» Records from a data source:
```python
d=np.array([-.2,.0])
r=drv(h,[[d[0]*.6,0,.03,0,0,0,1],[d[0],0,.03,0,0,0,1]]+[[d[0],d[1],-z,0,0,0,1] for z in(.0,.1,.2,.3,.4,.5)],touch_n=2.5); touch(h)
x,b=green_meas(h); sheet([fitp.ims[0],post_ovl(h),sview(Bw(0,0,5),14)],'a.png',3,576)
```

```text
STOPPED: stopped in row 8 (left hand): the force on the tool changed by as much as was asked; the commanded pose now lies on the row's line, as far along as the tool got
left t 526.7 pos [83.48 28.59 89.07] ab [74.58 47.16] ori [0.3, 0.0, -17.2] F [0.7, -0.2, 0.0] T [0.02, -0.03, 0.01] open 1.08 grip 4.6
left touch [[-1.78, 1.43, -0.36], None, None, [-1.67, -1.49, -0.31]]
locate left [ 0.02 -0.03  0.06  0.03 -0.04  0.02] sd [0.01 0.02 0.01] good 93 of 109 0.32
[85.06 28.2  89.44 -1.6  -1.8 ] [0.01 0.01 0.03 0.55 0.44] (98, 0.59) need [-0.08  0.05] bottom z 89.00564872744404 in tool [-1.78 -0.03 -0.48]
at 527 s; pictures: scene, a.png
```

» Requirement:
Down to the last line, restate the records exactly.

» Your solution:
```python
d=np.array([-.2,.0])
r=drv(h,[[d[0]*.6,0,.03,0,0,0,1],[d[0],0,.03,0,0,0,1]]+[[d[0],d[1],-z,0,0,0,1] for z in(.0,.1,.2,.3,.4,.5)],touch_n=2.5); touch(h)
x,b=green_meas(h); sheet([fitp.ims[0],post_ovl(h),sview(Bw(0,0,5),14)],'a.png',3,576)
```

```text
STOPPED: stopped in row 8 (left hand): the force on the tool changed by as much as was asked; the commanded pose now lies on the row's line, as far along as the tool got
left t 526.7 pos [83.48 28.59 89.07] ab [74.58 47.16] ori [0.3, 0.0, -17.2] F [0.7, -0.2, 0.0] T [0.02, -0.03, 0.01] open 1.08 grip 4.6
left touch [[-1.78, 1.43, -0.36], None, None, [-1.67, -1.49, -0.31]]
locate left [ 0.02 -0.03  0.06  0.03 -0.04  0.02] sd [0.01 0.02 0.01] good 93 of 109 0.32
[85.06 28.2  89.44 -1.6  -1.8 ] [0.01 0.01 0.03 0.55 0.44] (98, 0.59) need [-0.08  0.05] bottom z 89.00564872744404 in tool [-1.78 -0.03 -0.48]
at 527 s; pictures: scene, a.png
```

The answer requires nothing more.